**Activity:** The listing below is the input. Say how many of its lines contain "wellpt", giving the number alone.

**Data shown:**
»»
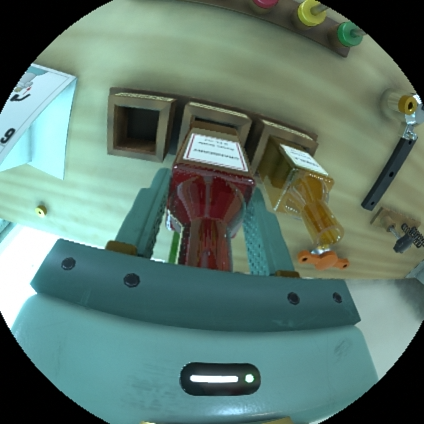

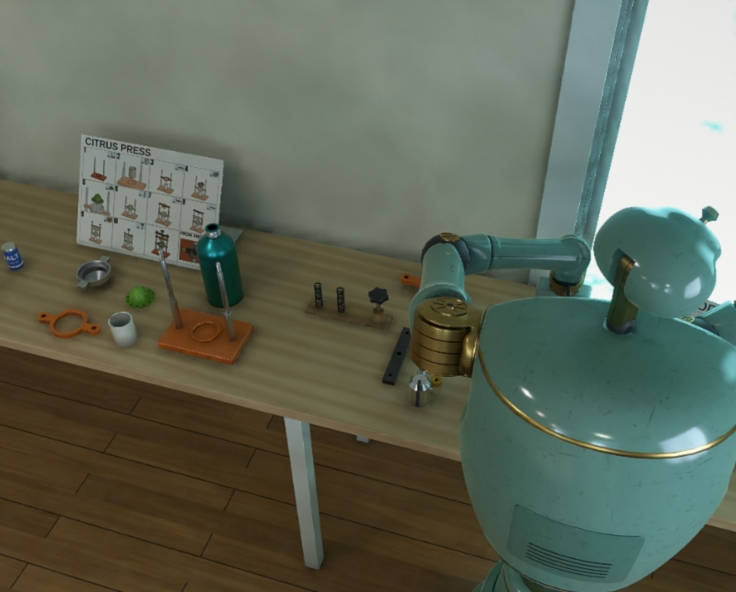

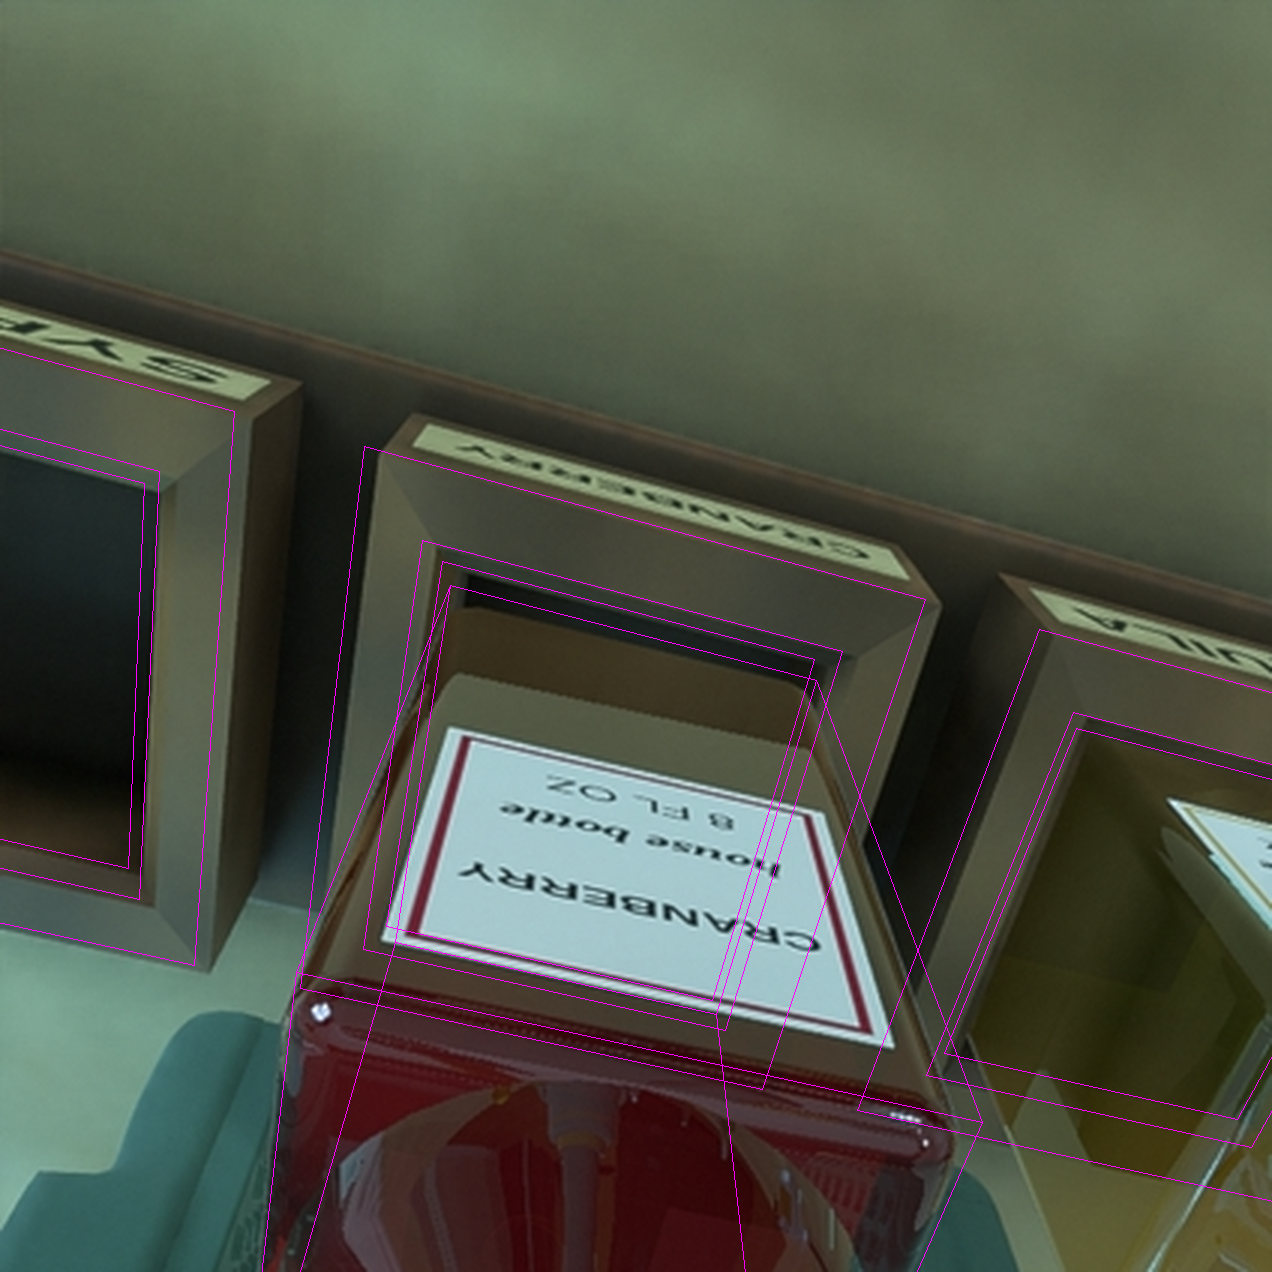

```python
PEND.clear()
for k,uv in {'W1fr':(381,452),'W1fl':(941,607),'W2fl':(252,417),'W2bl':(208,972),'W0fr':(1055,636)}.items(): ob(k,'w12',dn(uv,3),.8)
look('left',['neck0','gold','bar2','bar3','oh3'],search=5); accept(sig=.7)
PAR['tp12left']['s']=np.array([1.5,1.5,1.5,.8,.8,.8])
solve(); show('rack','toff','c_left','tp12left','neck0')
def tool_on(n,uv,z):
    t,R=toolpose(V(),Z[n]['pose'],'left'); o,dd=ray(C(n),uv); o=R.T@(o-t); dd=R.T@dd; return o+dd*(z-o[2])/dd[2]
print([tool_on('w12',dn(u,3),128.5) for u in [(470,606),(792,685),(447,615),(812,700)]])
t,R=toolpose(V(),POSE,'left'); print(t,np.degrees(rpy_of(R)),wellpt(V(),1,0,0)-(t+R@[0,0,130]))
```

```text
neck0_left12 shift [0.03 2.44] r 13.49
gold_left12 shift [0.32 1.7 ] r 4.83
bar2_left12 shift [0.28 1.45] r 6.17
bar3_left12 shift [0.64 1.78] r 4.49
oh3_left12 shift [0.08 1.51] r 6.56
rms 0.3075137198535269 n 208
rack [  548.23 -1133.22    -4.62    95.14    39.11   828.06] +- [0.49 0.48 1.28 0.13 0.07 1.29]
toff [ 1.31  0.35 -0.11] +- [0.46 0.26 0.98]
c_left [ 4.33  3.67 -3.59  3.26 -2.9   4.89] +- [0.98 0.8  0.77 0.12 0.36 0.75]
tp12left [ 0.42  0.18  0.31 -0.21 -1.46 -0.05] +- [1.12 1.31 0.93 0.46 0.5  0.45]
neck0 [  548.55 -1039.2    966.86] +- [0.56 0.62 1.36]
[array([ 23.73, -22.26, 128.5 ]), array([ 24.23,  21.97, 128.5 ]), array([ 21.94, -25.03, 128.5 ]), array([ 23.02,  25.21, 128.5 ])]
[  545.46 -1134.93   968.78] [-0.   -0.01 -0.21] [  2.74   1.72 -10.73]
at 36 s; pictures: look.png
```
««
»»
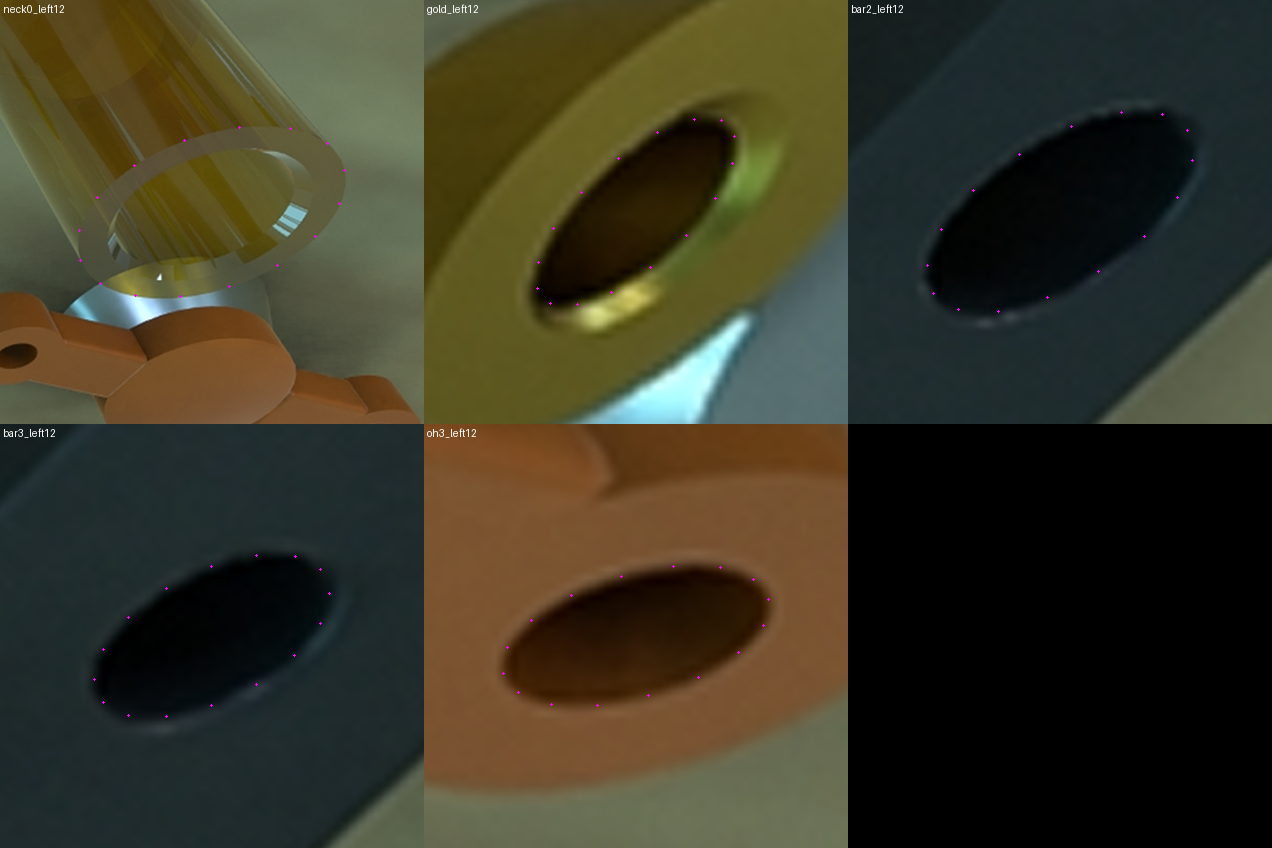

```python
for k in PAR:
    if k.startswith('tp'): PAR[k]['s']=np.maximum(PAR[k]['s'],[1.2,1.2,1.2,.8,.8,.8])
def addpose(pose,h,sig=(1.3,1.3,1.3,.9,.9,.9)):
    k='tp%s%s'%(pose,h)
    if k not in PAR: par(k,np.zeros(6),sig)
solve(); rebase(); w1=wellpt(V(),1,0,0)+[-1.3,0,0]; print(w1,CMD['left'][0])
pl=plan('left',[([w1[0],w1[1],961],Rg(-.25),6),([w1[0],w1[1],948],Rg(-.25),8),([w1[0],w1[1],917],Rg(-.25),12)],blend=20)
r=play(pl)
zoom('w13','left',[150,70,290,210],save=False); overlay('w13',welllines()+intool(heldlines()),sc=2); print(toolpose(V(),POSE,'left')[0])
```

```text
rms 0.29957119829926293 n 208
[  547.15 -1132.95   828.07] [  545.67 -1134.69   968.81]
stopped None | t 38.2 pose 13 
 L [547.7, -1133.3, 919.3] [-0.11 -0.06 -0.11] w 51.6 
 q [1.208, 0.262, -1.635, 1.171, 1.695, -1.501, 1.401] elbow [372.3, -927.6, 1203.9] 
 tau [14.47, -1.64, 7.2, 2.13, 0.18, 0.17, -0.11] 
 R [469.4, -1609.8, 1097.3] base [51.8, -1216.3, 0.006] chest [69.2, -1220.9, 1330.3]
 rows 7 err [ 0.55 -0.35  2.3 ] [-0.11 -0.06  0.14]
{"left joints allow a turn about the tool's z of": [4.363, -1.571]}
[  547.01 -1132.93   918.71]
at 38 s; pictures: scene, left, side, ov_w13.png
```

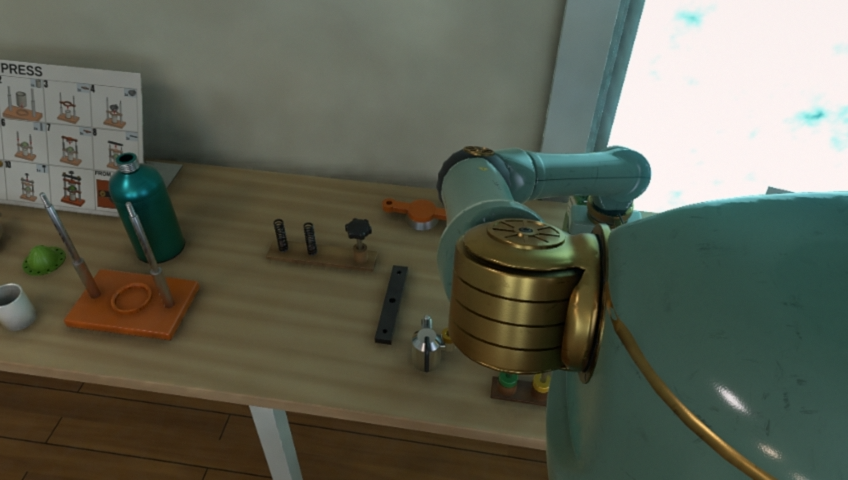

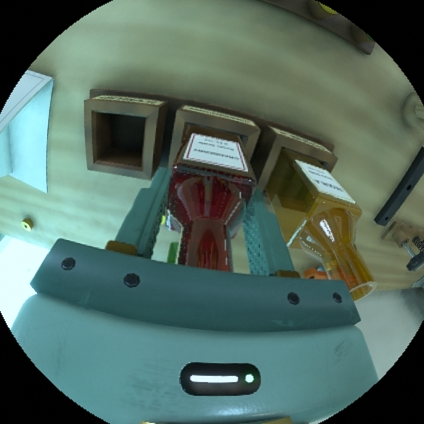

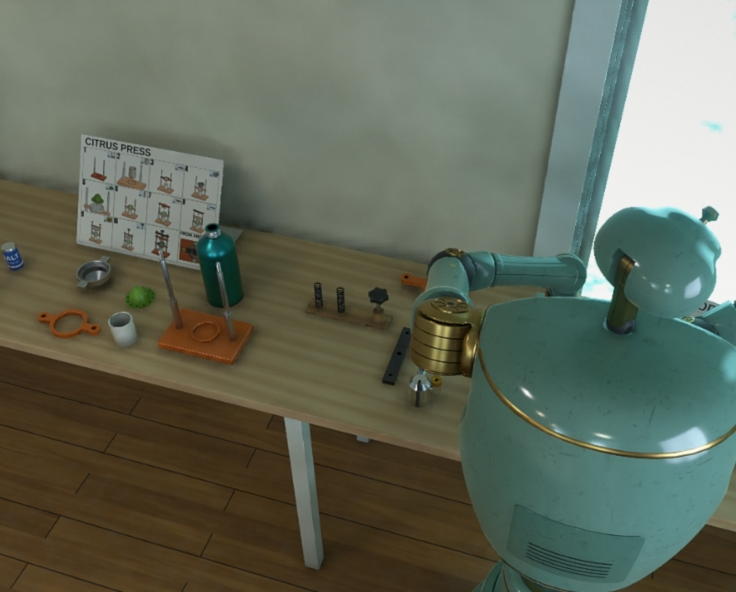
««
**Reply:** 2